Van Don special economic zone in the northern province of Quang Ninh. - Photo qtv.vn |
These mechanisms are stated in the recently-issued Draft Law on Special Administrative Economic Units. The Ministry of Planning and Investment (MPI) has prepared the law for submission to the Government and the National Assembly.
Under the draft law, the MPI proposes many preferential policies on land and taxes to enhance the ability to attract investment capital, especially foreign-invested capital, in three special administrative -- economic units of Van Don in the northern province of Quang Ninh, Bac Van Phong in the southern province of Khanh Hoa and Phu Quoc in the southern province of Kien Giang.
The MoF has objected to the draft’s Clause 3 of Article 16, which proposes regulations allowing domestic economic organisations and foreign-invested economic organisations to mortgage their assets attached to land at foreign credit institutions and be entitled to the transfer of land use right directly from an organisation or individual having land use right to implement an investment project as a domestic economic organisation.
The ministry proposed that the MPI remove this incentive as mortgaged assets will be recovered by the credit institution and sold to recover the debt if the borrower cannot pay the debt. Thus, by allowing economic organisations to have land use right to mortgage the loan, then if they go bankrupt, the credit institution will not be able to handle mortgaged assets.
The draft also stipulates a 10 per cent preferential reduction of land use fees for foreign invested enterprises and Vietnamese residing overseas that are allocated land to implement investment projects for construction of residential housing for purposes of sale or for sale and lease.
However, the MoF proposed that the MPI re-consider this as the reduction of 10 per cent of the land use fee only benefits the buyers, so this policy will have little impact on production and business activities.

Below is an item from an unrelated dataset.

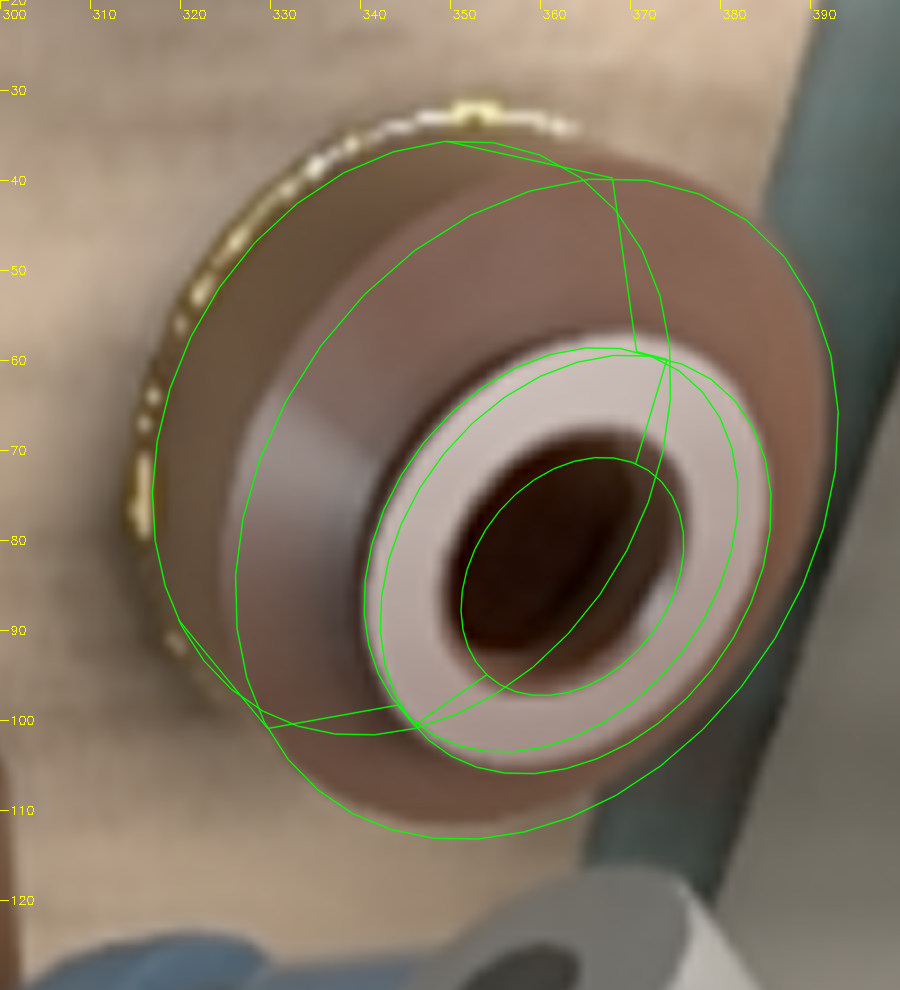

The MoF is also opposed to the MPI’s proposal to set up state funds outside the budget in the special economic zones, such as the Development Investment Fund and the Investment, Trade and Tourism Promotion Fund. The ministry explained the objection by quoting the Prime Minister as saying the funds should only be set up when necessary.
MoF disagrees with the idea of allowing overspending in revenue of the special economic zone as only budgets at central and provincial levels are permitted to overspend.
The ministry said the MPI should keep the special consumption tax imposed on casino and betting games at 35 and 30 per cent, instead of decreasing them to 25 per cent and 21 per cent under the proposal, adding that this is an indirect tax on types of goods and services which should limit consumption.